The Metropolitan Area Projects, or MAPS, proceeding at a turtle pace that frustrated the public. Early bids came in over budget and timelines were slipping. The ballpark was to be the first project built, located on the site of the old Douglass High School. When it opened in 1998, the ceremonies were attended by some of the greatest names in baseball. The ballpark won rave reviews from the public.
Oklahoma City residents were not sure what to think of the next project – the Bricktown Canal. Planners had originally suggested building it south of Reno Avenue. It was then moved to California Avenue where construction would require excavation at basement level of some of the city’s oldest buildings. Property owners debated design plans. Brewer even yelled and cursed at engineers as he insisted the canal included walkways at both water-level and street-level.
New property owners including orthodontist French Hickman – also a musician known as “Doc Blues” – bought some of the most prominent buildings along the future canal with plans of attracting shops, restaurants and clubs. When the canal opened on July 2, 1999, the ceremonies were mobbed with people wanting to witness history. Long lines formed night after night to ride water taxis that simply traveled to one end of the canal and back again.
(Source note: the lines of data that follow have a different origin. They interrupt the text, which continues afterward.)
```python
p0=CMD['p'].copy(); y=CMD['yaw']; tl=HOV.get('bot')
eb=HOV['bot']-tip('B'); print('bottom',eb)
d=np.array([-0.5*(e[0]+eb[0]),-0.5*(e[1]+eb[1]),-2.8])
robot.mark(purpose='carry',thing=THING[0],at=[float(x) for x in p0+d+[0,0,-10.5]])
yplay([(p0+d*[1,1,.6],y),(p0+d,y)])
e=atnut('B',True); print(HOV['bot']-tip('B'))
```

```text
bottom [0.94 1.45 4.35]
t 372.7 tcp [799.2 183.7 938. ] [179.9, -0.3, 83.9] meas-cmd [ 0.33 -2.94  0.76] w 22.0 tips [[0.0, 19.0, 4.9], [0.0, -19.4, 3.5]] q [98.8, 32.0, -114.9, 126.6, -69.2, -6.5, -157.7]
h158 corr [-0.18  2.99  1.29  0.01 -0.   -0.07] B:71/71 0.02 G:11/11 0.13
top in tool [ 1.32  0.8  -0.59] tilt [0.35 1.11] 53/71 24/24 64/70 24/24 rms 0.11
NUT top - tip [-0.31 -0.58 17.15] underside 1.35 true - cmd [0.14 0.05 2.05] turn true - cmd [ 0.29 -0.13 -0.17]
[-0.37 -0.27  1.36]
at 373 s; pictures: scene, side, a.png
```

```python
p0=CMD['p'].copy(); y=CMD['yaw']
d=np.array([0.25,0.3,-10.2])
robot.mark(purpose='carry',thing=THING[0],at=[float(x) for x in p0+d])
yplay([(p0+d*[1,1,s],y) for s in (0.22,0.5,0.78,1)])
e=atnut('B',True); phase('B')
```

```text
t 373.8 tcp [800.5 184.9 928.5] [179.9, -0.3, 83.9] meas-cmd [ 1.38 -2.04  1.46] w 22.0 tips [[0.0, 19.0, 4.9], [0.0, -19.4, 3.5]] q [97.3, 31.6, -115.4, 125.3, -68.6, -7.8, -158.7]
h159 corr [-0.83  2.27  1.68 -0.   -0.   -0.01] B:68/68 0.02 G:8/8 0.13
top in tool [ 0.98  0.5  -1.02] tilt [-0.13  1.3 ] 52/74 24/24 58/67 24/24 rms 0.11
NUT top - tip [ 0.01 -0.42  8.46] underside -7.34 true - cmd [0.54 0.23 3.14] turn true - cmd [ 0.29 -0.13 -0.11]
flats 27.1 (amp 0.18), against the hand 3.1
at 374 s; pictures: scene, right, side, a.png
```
A decade later, Bricktown is a regional destination admired and studied by civic delegations across the country. The district is home to hotels, shops, restaurants, condominiums, theaters and even a bowling alley and a massive outdoors store. The district continues to evolve, and is once again one of Oklahoma City’s most important commercial hubs.
Coming Soon
Retro Metro OKC’s Bricktown historical exhibit is almost complete and will be unveiled soon in the Bricktown Marketplace, 121 E California (Miller-Jackson Building) along the Bricktown Canal.
The Collection
Steve Lackmeyer, president of Retro Metro OKC, is considered the city’s historian on Bricktown, having conducted extensive interviews with key players including the widow and partners of original developer Neal Horton and years of discussions with the late Jim Brewer. These photos represent acquisitions made by Lackmeyer over more than a dozen years and include materials provided by Horton’s Warehouse Development Co., the Brewer and McLain families, the Oklahoma Historical Society, the City of Oklahoma City and various contractors, architects, businesses and merchants. Lackmeyer authored two books detailing Bricktown’s history – “OKC Second Time Around” (with co-author Jack Money) and “Bricktown.”